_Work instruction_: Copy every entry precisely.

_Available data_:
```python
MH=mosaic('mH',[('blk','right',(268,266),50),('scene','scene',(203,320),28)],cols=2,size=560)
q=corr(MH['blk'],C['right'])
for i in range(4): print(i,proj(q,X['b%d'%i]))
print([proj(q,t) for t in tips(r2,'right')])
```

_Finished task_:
```python
MH=mosaic('mH',[('blk','right',(268,266),50),('scene','scene',(203,320),28)],cols=2,size=560)
q=corr(MH['blk'],C['right'])
for i in range(4): print(i,proj(q,X['b%d'%i]))
print([proj(q,t) for t in tips(r2,'right')])
```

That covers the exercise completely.